24 TN 90T 1 plants overexpressing Nitab4.5-0013616 g0010.2 were grown in the greenhouse. At the 12-leaf stage, nornicotine content was measured as described above.
Results
The nornicotine content of greenhouse grown 12-leaf stage TN90 plants overexpressing nitab4.5_001316g0010.2 is shown in fig. 34.
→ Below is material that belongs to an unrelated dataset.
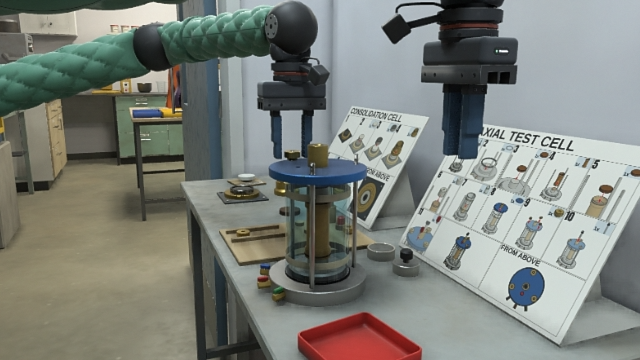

Example 6 field grown T1 plants overexpressing Nitab4.5-0013616 g0010.2Plant strain
24 TN 90T 1 plants overexpressing Nitab4.5-0013616 g0010.2 were grown in the greenhouse. At the 12-leaf stage, nornicotine content was measured as described above.
Results
The reduced nicotine content of field grown leaves of TN90 overexpressing nitab4.5_0013616g0010.2 is shown in fig. 35A. The amounts are expressed relative to the control. The results were analyzed by t-test. Values are shown as mean ± SEM. Asterisks indicate statistical significance with P-value ≦ 0.001.
The NNN content of leaves of TN90 leaves overexpressing nitab4.5_0013616g0010.2 grown in the field is shown in fig. 35B. The amounts are expressed relative to the control. The results were analyzed by t-test. Values are shown as mean ± SEM. Asterisks indicate statistical significance with P-value ≦ 0.01.
Conclusion
Overexpression of nitab4.5_0013616g0010.2 in T1 plants increased nornicotine and NNN levels.
Nitab 4.5-0013616 g0010.2 is a positive regulator of nornicotine content in leaves.